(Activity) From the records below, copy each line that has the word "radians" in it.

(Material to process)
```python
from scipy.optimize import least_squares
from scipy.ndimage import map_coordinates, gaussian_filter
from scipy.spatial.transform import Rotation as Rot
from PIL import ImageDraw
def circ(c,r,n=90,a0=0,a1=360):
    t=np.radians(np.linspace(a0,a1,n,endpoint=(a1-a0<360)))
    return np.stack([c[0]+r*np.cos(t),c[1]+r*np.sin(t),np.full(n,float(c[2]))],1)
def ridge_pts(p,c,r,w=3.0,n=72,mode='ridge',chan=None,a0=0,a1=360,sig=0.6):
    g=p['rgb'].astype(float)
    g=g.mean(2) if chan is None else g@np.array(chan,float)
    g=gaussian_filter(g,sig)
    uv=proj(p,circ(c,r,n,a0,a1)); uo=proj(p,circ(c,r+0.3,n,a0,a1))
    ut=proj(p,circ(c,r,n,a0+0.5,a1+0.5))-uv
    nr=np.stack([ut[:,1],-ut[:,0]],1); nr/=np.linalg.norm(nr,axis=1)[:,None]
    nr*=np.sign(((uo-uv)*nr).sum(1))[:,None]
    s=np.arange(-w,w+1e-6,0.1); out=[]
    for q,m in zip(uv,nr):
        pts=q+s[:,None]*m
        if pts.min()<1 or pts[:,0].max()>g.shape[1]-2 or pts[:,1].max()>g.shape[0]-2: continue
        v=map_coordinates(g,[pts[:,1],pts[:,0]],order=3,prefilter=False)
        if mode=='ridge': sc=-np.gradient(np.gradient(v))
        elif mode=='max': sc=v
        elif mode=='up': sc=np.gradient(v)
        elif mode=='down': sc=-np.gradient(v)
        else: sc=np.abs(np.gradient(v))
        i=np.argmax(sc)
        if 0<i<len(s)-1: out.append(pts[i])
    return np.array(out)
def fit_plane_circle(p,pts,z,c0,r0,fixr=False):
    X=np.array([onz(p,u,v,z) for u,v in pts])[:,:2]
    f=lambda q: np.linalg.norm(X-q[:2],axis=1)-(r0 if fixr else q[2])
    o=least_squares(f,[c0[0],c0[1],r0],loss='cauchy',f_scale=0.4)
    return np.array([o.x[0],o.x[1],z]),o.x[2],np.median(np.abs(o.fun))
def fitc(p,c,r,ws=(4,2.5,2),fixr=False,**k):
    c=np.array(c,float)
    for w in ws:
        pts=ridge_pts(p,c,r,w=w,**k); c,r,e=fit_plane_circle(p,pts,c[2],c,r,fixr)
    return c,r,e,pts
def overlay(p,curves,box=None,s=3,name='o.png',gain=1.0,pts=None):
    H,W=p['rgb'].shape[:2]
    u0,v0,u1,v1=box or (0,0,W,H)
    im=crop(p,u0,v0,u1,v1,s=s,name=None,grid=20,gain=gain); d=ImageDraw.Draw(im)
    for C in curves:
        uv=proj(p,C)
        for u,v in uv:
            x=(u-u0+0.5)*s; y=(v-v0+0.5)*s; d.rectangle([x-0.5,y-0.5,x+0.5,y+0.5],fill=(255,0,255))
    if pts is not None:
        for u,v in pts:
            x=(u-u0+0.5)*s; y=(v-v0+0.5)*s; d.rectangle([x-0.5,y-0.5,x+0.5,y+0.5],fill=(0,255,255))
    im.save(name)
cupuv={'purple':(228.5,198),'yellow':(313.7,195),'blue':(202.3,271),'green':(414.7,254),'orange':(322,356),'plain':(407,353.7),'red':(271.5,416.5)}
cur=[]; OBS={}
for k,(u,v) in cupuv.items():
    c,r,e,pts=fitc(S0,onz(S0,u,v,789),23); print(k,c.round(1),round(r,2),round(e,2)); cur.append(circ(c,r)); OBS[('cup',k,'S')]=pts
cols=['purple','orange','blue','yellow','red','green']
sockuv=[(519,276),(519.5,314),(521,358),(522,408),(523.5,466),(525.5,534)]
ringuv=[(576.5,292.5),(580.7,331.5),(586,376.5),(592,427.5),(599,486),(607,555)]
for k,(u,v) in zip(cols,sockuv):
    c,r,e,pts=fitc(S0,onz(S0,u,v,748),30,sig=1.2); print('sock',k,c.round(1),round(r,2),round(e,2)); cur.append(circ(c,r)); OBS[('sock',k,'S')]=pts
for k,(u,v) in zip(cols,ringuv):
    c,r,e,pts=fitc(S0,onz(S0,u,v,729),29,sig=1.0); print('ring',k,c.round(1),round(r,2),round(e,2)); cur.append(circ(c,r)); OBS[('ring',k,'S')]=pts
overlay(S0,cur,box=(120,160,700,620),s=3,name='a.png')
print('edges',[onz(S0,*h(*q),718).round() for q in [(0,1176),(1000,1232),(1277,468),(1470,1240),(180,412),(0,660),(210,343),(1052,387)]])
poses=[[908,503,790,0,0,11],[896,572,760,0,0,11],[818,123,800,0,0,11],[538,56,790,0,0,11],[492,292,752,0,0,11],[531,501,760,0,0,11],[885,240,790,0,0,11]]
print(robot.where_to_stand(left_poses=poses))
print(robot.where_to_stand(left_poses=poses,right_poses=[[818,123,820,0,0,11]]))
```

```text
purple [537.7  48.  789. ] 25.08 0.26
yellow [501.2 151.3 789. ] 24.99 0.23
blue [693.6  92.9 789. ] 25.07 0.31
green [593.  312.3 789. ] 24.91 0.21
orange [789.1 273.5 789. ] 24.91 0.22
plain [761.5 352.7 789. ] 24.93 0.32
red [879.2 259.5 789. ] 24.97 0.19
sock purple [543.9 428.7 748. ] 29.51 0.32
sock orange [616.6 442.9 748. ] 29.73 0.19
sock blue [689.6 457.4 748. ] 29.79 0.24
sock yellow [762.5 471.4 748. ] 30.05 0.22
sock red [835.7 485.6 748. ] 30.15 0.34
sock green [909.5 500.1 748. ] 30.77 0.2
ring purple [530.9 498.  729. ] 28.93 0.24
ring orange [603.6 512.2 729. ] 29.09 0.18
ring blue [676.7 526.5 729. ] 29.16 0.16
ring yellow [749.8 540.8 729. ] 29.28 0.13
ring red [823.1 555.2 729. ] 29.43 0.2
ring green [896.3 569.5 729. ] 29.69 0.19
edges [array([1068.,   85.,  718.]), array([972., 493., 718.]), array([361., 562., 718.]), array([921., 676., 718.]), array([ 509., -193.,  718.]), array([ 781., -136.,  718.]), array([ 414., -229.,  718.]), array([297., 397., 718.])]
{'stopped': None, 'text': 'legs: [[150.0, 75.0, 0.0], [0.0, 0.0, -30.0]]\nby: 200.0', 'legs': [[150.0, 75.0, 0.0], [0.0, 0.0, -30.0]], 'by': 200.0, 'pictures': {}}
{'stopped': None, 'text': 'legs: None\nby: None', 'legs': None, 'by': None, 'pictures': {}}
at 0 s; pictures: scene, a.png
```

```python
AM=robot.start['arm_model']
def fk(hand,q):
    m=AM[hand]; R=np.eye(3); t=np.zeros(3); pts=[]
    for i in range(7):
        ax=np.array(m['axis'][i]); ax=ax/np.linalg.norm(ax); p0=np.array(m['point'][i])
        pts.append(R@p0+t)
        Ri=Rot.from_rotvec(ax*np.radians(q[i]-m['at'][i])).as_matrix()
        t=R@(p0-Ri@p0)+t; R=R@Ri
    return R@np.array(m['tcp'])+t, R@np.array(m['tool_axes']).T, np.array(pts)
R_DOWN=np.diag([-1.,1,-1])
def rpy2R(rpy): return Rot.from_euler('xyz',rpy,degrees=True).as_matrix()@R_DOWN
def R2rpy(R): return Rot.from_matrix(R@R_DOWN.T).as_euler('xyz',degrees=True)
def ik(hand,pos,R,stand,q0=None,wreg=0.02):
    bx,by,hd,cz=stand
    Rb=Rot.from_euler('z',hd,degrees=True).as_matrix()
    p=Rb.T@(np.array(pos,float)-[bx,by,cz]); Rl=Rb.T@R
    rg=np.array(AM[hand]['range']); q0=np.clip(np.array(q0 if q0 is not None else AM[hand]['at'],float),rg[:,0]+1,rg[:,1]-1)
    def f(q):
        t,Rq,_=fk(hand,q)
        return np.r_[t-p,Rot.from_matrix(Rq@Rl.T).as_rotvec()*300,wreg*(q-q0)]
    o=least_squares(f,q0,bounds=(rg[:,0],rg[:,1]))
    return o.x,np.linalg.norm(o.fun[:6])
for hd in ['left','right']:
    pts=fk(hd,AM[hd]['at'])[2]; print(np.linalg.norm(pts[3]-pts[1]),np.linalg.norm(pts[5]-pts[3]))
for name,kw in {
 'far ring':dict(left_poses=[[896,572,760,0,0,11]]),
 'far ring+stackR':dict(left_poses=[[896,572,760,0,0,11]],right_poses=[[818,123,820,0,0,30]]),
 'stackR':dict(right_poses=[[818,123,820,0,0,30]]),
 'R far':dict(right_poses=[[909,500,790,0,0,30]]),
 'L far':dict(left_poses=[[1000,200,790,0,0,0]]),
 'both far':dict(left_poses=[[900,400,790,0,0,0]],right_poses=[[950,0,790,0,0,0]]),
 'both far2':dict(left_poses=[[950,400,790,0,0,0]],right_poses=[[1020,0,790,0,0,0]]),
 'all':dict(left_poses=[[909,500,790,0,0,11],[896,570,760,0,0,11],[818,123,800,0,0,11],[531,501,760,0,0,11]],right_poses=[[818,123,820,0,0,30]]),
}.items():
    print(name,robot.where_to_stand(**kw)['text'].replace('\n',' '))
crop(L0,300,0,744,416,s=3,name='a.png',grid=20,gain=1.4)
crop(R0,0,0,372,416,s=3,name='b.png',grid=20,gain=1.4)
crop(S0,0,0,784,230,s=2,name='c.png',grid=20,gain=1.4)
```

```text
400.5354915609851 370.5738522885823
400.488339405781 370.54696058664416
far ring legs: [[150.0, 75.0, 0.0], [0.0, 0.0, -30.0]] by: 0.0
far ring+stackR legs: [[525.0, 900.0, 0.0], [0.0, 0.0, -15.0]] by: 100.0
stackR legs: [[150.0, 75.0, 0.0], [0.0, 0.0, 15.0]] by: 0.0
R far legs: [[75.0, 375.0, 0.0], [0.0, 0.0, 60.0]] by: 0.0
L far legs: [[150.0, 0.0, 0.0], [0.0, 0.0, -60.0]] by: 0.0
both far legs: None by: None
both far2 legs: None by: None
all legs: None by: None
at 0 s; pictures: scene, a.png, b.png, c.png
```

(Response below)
    t=np.radians(np.linspace(a0,a1,n,endpoint=(a1-a0<360)))
        Ri=Rot.from_rotvec(ax*np.radians(q[i]-m['at'][i])).as_matrix()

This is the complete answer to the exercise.